The study’s results reveal a variety of preparation levels, and a combination of skepticism and some optimism about the daunting and complex task of trying to make public transportation safer.

For Ronald Rogowski, interim vice provost and dean of the UCLA International Institute that houses the Burkle Center, the study goes to the heart of the mission of the Global Impact Research Initiative, which is to facilitate faculty-led innovation in international scholarship.

“This research is an outstanding example of an interdisciplinary group, working on a topic of global importance, and coming to results of immediate relevance that force both scholars and policymakers to rethink their assumptions,” Rogowski said.

“Both the research group and the Institute’s advisory panels showed extraordinary prescience,” Rogowski noted, “because the project was proposed, funded and begun before the mass transit attacks that visited death and destruction on Madrid and London.”

Professor Anastasia Loukaitou-Sideris, chair of the UCLA Department of Urban Planning in the School of Public Affairs, explained how she and colleague Brian Taylor came to be co-principal investigators of the study.

“After 9/11, but before the Madrid bombings,” she said, “Brian and I were discussing that a lot was happening to protect the airlines, but one of the most vulnerable aspects of transit is railway stations because they’re quite open, anyone can come in, and hundreds of thousands of people are moving in and out of them. In cities that had experience with terrorist attacks, we wanted to know what kind of strategies they had in place and what kind of lessons could be learned.”

They sought and received funding for the international aspects of the study from the Burkle Center, while San Jose State University’s (SJSU) Mineta Transportation Institute supported the domestic portion. In addition to UCLA faculty and graduate students, researchers at SJSU and UC Berkeley also helped to gather information.

The Mineta Institute will publish the results this fall and distribute them to the agencies and operators that participated in the study. There are 10 major findings of the research (for details, visit the Web site below). From these, Loukaitou-Sideris said three points stand out for her:

* The need for coordination among different agencies that operate at different levels. It happens more often in Europe than in the United States;

* How difficult it is to make public transportation secure because of the logistics of efficiently moving so many people through the transit systems;

* There is no one approach, but rather four categories of strategies—policing, technology, structure design and educating passengers -- to address security issues.

A primary stumbling block, she noted, is that “It’s inherently difficult to establish security points and screen people because of the time involved. The use of public transit is declining in the United States, and transit authorities are always trying to push ridership. If they start implementing a lot of delays for security reasons, they fear losing more ridership.”

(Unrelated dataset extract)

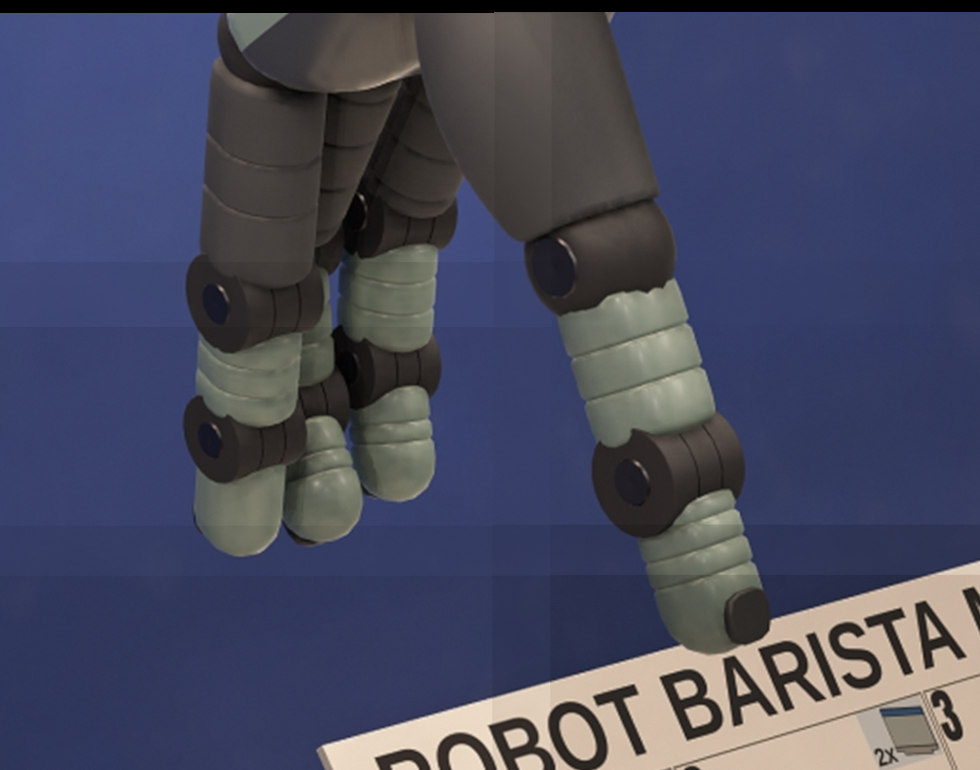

Among the most active researchers was Camille Fink, a UCLA doctoral student who reviewed the previous literature, wrote the survey of American transit operators, and interviewed transportation officials in London, Brussels and Washington D.C.

“I was interested in the built environment, and how other countries had dealt with design issues of transit security, like sight lines and eliminating places where packages could be left,” Fink said. “It seemed that in the United States there was less emphasis on that and more on policing and technology. I think American operators realize that station design is an important long-term investment and that it’s fairly expensive to retrofit.”

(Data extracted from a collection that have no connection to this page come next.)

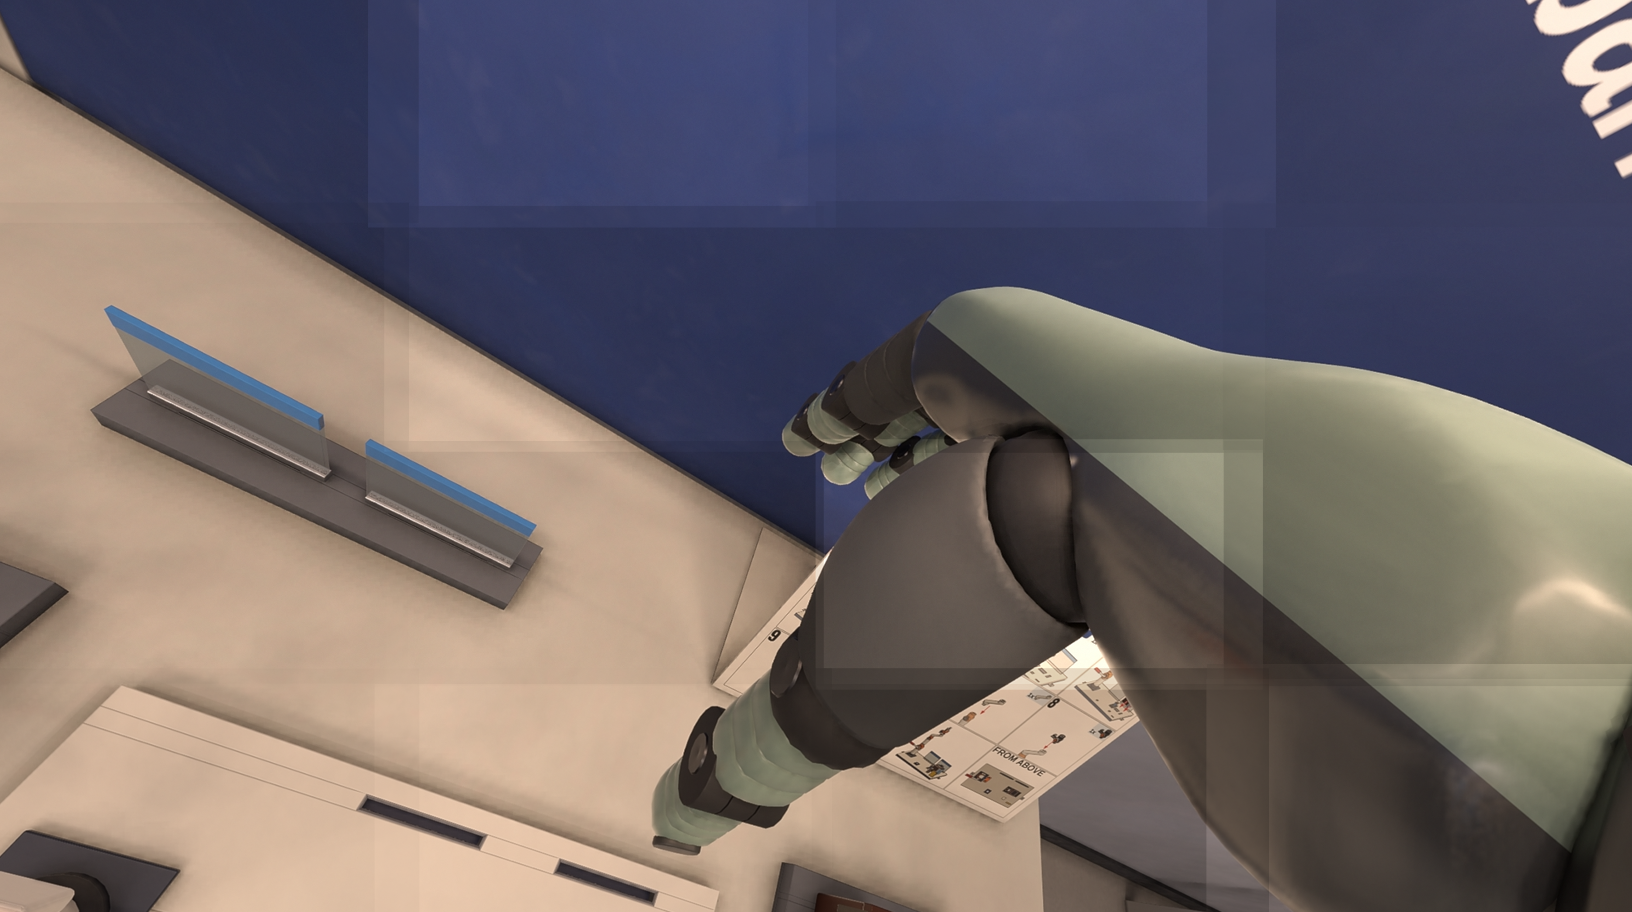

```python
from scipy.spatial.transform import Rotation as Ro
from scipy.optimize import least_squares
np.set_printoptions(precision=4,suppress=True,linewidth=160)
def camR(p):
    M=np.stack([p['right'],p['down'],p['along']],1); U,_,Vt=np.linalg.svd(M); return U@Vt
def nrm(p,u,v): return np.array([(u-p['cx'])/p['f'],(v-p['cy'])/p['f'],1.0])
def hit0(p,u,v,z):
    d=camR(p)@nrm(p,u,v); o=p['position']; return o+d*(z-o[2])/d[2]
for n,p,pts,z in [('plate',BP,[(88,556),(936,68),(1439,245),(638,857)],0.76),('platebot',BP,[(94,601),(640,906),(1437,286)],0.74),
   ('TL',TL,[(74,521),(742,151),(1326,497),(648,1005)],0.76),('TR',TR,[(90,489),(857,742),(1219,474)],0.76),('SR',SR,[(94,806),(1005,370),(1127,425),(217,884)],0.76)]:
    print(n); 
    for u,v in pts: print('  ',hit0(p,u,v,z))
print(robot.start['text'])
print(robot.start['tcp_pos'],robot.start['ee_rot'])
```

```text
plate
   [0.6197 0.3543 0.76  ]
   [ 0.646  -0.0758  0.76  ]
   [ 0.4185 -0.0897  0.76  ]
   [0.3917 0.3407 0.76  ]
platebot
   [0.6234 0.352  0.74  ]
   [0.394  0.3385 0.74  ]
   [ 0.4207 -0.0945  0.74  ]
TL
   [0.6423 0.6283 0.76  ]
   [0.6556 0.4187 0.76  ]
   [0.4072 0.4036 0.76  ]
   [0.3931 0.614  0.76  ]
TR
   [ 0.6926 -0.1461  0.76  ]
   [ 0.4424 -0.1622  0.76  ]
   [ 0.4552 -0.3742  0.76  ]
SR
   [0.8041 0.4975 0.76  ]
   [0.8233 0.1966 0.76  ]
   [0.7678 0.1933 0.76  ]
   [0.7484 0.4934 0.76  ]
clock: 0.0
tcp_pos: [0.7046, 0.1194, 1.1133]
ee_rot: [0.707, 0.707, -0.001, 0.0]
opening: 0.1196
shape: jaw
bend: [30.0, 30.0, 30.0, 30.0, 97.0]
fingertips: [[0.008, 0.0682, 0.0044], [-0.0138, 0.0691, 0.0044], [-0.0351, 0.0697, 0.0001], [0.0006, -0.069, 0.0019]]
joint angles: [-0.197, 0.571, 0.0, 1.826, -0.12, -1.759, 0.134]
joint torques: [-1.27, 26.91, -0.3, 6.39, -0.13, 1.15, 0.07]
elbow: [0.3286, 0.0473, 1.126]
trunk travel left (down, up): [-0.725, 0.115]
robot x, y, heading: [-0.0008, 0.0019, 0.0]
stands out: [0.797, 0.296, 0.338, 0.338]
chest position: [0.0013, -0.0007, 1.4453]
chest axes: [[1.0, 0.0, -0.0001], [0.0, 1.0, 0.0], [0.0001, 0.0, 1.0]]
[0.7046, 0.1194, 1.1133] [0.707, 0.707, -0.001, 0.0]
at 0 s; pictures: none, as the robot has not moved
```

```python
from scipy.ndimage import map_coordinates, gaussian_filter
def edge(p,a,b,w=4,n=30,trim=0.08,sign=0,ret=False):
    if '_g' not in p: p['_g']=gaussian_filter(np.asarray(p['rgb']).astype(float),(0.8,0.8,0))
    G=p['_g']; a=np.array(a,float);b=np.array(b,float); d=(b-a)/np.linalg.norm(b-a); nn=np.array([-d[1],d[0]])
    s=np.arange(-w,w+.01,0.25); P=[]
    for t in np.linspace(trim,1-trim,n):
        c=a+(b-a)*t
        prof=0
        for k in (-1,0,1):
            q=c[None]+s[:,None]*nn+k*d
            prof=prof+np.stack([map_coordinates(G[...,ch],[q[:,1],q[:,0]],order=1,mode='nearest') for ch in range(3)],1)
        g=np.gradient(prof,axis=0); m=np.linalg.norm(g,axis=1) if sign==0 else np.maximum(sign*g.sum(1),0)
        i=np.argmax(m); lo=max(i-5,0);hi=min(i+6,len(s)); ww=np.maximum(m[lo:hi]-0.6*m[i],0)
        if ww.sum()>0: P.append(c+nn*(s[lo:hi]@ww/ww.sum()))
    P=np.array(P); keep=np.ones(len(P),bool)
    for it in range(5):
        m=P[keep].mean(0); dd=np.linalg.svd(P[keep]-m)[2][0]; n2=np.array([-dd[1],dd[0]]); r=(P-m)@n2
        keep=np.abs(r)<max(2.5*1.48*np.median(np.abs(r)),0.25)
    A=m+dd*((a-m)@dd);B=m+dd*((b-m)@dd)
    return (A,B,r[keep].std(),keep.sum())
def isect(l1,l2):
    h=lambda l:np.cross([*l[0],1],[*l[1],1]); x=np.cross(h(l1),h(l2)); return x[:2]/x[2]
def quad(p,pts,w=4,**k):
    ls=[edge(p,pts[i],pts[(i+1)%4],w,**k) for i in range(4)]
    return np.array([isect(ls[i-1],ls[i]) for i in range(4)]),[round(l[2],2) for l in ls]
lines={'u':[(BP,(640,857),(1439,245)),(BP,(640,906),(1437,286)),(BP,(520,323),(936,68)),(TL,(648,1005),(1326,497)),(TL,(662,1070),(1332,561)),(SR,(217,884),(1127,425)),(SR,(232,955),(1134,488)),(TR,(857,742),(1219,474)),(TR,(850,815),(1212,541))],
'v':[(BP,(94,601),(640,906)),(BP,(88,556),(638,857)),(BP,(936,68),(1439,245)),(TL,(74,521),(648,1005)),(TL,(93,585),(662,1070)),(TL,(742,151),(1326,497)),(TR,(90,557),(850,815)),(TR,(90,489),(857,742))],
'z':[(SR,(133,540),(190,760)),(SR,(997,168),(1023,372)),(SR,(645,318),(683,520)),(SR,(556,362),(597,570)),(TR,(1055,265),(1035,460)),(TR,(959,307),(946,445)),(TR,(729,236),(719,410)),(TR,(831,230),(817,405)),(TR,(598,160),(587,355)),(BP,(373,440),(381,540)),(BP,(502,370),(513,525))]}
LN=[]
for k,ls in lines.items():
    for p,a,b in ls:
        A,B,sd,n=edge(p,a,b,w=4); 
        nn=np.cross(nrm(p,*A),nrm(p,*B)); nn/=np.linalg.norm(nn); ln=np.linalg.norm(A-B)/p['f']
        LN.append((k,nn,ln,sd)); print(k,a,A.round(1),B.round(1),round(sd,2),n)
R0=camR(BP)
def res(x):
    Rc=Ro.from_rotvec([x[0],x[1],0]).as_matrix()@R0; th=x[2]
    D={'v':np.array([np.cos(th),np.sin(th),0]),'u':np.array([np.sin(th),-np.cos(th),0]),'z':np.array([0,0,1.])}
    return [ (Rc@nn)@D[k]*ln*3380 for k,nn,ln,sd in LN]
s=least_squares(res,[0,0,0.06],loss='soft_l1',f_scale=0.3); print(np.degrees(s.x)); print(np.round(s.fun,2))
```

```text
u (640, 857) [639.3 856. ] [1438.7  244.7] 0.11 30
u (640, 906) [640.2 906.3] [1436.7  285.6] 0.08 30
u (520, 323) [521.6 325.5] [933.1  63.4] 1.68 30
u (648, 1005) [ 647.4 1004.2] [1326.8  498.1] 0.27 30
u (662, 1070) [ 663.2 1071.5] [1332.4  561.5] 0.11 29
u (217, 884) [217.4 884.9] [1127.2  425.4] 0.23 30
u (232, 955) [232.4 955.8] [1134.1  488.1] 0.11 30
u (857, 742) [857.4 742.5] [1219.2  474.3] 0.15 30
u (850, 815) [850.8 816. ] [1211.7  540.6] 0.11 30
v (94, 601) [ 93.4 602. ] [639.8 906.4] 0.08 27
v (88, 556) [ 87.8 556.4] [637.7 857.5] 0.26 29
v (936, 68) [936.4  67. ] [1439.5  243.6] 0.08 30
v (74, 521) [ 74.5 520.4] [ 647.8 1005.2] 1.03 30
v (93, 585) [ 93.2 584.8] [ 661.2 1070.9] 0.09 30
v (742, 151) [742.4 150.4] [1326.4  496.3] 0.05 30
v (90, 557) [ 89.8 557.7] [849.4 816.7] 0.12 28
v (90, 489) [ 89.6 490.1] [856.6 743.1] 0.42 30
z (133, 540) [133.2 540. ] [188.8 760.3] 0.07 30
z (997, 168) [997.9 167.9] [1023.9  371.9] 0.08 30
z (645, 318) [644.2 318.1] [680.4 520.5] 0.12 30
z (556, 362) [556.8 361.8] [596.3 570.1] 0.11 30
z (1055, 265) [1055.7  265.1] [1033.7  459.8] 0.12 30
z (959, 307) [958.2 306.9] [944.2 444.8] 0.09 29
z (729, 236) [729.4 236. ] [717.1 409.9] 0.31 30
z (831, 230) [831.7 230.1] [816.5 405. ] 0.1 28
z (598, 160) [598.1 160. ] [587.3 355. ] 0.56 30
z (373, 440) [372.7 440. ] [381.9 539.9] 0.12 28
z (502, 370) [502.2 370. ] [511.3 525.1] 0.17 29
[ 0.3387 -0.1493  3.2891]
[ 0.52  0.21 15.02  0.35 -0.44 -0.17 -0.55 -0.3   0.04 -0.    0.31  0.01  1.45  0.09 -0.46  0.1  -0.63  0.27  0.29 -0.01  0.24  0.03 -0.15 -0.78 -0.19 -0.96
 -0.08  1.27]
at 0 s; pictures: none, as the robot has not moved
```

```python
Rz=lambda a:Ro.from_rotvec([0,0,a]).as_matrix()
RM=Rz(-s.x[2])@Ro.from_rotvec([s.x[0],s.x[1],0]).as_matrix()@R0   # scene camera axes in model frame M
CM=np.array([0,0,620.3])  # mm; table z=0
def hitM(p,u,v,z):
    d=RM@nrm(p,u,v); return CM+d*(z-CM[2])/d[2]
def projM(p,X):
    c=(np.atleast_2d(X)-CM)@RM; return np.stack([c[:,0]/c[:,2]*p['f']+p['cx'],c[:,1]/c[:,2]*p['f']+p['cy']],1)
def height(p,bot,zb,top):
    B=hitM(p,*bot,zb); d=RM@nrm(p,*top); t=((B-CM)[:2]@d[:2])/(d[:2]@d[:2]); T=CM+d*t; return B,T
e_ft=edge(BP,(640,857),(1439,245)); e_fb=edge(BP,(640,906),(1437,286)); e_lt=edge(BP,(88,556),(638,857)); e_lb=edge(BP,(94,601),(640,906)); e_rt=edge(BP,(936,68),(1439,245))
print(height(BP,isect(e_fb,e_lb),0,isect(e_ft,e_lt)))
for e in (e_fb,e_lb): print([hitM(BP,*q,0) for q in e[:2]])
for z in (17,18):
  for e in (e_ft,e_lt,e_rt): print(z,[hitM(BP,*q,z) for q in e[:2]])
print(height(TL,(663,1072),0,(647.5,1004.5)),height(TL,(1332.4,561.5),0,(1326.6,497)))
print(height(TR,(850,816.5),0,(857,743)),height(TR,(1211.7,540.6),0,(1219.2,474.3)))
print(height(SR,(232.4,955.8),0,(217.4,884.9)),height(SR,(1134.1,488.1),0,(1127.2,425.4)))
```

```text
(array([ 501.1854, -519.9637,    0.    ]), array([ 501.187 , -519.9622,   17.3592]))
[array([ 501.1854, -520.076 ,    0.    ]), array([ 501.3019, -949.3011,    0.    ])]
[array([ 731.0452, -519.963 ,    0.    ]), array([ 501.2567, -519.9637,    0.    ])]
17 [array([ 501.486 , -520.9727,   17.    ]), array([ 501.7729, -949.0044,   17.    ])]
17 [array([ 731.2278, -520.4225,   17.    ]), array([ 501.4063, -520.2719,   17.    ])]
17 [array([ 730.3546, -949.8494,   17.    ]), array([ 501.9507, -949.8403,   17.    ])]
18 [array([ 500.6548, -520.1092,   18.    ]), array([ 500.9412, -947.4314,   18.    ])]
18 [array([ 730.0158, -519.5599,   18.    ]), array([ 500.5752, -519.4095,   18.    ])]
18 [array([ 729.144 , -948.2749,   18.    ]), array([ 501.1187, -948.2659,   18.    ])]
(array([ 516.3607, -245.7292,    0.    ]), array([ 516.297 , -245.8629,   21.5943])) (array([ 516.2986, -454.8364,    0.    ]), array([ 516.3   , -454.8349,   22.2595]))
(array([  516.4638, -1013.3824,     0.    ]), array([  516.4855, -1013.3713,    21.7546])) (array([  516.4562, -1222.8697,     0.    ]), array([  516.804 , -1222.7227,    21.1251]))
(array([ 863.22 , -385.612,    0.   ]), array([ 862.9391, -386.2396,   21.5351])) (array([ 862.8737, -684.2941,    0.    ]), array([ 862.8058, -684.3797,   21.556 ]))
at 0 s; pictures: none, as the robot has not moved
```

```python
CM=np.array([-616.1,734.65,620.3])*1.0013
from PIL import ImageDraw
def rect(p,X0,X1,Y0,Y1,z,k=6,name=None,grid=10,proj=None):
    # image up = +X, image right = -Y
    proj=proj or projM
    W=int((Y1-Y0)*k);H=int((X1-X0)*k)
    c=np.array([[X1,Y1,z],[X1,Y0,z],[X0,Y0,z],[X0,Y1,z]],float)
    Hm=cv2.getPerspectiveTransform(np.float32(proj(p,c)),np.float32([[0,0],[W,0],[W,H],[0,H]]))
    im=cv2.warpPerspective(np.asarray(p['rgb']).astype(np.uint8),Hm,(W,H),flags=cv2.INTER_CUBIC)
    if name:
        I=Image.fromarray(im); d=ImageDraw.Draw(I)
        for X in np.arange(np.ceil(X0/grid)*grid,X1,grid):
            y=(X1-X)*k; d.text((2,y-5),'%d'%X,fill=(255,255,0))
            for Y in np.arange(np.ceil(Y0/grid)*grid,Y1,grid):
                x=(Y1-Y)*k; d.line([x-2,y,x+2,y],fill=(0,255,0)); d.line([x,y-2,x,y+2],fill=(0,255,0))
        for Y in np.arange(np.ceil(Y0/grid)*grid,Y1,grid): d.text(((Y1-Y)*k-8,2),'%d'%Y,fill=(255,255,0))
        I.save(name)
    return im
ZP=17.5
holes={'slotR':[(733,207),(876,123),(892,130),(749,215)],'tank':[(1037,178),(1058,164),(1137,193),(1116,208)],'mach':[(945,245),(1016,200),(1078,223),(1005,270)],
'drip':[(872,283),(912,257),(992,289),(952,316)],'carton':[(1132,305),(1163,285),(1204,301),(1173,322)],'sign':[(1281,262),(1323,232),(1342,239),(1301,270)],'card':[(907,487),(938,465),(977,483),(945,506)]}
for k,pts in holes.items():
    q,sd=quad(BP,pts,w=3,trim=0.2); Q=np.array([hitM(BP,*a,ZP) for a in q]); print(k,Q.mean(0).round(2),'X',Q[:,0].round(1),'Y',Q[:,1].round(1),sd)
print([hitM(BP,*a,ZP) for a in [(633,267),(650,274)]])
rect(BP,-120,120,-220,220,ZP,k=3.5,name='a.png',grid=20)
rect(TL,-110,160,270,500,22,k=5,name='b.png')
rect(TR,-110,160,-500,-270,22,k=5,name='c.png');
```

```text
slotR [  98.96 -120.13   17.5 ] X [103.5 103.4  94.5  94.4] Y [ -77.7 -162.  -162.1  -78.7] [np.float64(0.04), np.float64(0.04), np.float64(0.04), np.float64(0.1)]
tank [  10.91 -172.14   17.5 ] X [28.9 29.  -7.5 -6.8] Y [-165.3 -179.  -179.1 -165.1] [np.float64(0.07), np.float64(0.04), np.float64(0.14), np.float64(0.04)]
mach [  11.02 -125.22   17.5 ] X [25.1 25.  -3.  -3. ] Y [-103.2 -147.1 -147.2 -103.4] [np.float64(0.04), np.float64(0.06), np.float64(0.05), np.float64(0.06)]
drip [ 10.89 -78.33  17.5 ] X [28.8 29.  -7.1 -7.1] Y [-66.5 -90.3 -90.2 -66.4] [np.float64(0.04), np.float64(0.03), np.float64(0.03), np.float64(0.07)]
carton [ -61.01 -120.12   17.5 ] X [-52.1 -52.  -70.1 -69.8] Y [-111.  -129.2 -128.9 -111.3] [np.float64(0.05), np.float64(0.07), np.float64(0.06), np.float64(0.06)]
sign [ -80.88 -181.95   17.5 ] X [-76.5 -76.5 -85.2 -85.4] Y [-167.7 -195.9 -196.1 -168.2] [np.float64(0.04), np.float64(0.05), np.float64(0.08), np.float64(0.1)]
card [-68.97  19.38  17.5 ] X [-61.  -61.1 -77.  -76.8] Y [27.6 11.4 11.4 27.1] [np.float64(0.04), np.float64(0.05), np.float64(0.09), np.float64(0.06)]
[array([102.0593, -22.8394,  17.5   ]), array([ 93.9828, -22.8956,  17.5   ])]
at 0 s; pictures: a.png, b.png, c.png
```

Another insight of the project involved the process of collecting information.

“At the beginning, we didn’t appreciate the confidentiality issue enough,” said Loukaitou-Sideris. “Especially in the United States, officials were very worried about whether they would compromise security by talking to us. There was more openness in Europe.”

She said she would like to use the study as a springboard for additional research that could create security guidelines for transit operators.

“This research group has contributed significantly to global security in this dangerous period, and has set an example of how sober and painstaking analysis can help us all to meet the threat of terrorism,” Rogowski said. “We are very pleased that the Burkle Center, which, among other things, fosters research on the role of the United States in global security, could support this vital effort.”